Thursday, May 19, 3:00 a.m. PST
Great Basin National Park is one of just 42 certified International Dark Sky Parks and sanctuaries in the lower 48. Aside from Baker to the east, civilization has almost no footprint in these lands. No people means no light pollution. Each night, the stars take center stage as a cosmic glitter bomb erupts across the sky.
I had seen a sky like that only once before, near Moab, Utah, in my 1998 Mitsubishi Montero. I had just bought the truck and was driving home to Michigan. That trip occupied a large portion of my brain Thursday night, as I tried to sleep in that campsite, in that tent, on those rocks, near that van.
Overlanding forums and books are filled with the idea of “fitness for purpose.” The Montero would have made quick work of just about everything we encountered in the Sienna. It makes sense, to a point. Assuming you have a good idea of which purpose you’re getting fit for.

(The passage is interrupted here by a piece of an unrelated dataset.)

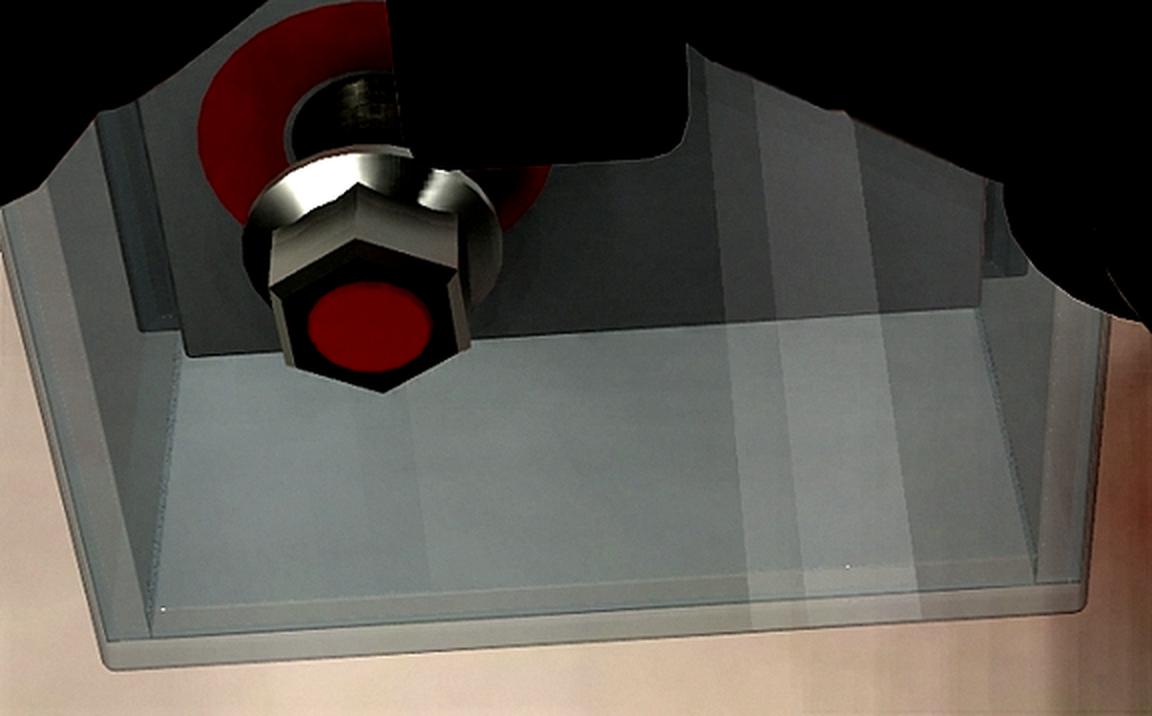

Dinner had been a concoction of Spam seasoned with cajun spices, assembled from the shelves of a nearby gas station. On top of that were too many Mango HiChews and some lukewarm lager. As that mess began to run up and down my esophagus, I hoisted myself out of the tent, hoping to catch the sky showing off.
Instead of an arm of the Milky Way, I was greeted by a full moon, the desert doused in iridescent blue light. The hills behind us cast long shadows through the creek bed. Great Basin’s peaks sat in the distance, capped with the last gasps of winter snow, glowing like dull neon. The Sienna, filthy, sat dormant by the fire pit we’d huddled around just hours earlier.
In some other lifetime, I might have cared what we were driving.
I zipped the tent shut and tried to get comfortable once more. Only this time, there was a smile on my face.